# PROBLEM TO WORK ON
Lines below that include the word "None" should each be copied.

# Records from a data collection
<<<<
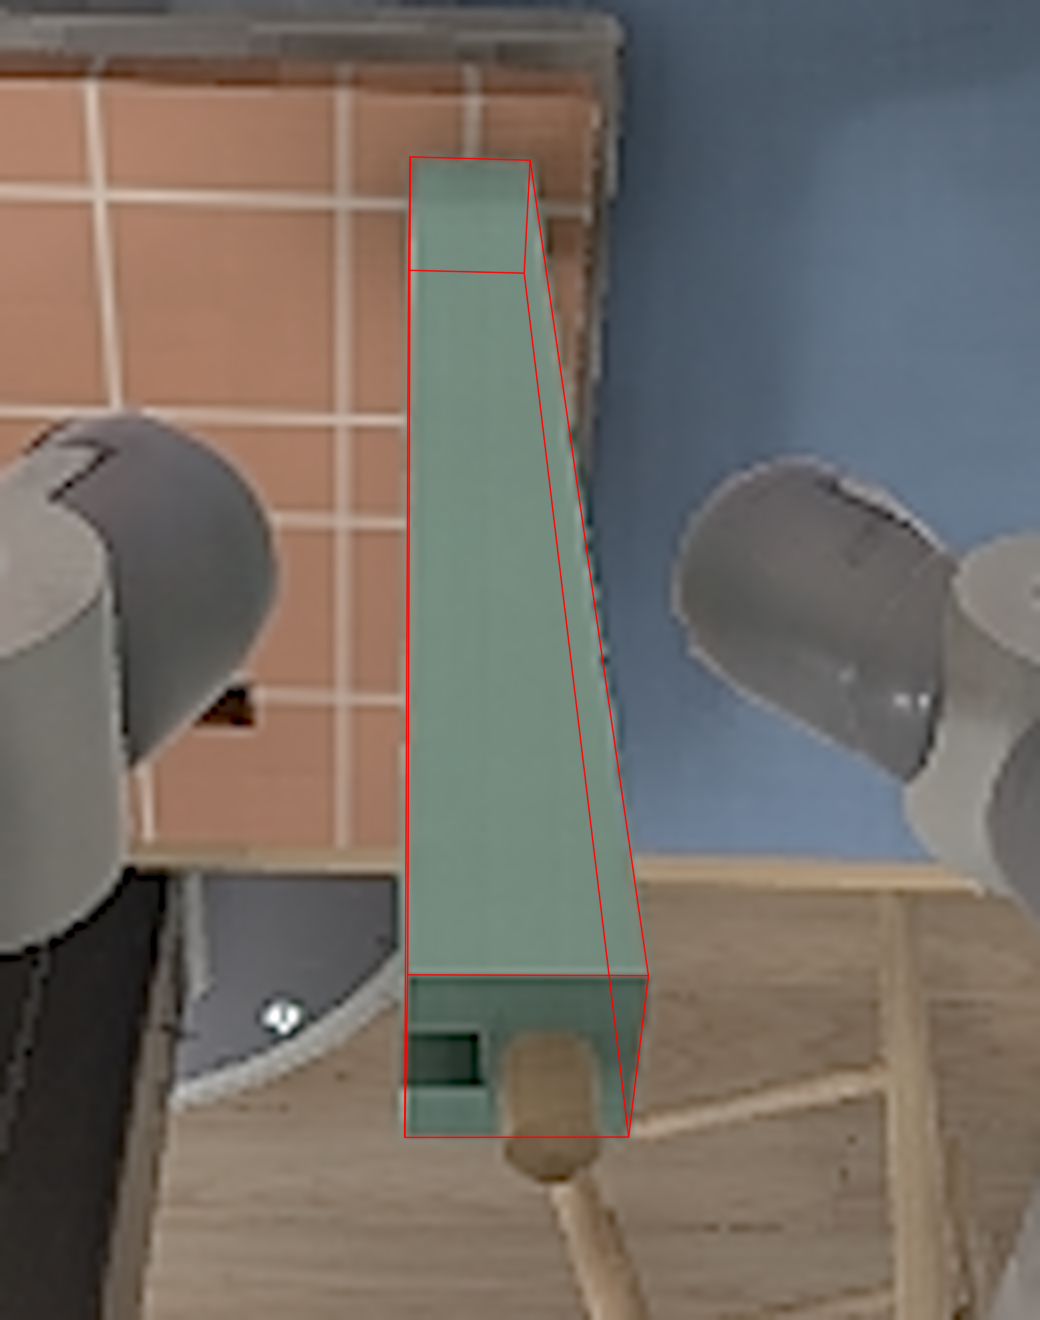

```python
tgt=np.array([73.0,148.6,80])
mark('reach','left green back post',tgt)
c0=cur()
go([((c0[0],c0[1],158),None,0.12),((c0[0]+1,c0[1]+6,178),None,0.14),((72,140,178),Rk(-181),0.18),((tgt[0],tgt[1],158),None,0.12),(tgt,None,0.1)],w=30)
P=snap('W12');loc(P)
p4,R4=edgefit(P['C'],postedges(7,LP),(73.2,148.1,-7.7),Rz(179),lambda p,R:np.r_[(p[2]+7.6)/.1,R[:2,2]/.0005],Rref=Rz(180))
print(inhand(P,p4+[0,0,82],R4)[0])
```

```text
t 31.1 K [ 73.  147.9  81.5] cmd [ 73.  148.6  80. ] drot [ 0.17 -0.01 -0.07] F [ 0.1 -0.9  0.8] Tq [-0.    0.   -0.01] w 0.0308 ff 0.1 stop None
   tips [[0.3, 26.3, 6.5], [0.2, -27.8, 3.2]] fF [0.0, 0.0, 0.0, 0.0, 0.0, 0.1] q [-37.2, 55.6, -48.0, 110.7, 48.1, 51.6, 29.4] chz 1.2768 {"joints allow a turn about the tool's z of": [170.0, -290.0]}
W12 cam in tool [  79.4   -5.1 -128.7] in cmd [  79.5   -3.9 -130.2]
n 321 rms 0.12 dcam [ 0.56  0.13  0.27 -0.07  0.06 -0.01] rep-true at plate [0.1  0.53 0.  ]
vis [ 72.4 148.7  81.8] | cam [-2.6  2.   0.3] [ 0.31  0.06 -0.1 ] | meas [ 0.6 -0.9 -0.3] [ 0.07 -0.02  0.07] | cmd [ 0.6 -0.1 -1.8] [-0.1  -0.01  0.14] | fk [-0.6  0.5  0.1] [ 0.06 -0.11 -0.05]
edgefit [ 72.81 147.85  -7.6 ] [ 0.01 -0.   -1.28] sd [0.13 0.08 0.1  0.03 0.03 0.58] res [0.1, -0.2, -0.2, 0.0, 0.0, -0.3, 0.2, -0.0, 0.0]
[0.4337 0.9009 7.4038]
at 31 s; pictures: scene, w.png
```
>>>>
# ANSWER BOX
go([((c0[0],c0[1],158),None,0.12),((c0[0]+1,c0[1]+6,178),None,0.14),((72,140,178),Rk(-181),0.18),((tgt[0],tgt[1],158),None,0.12),(tgt,None,0.1)],w=30)
t 31.1 K [ 73.  147.9  81.5] cmd [ 73.  148.6  80. ] drot [ 0.17 -0.01 -0.07] F [ 0.1 -0.9  0.8] Tq [-0.    0.   -0.01] w 0.0308 ff 0.1 stop None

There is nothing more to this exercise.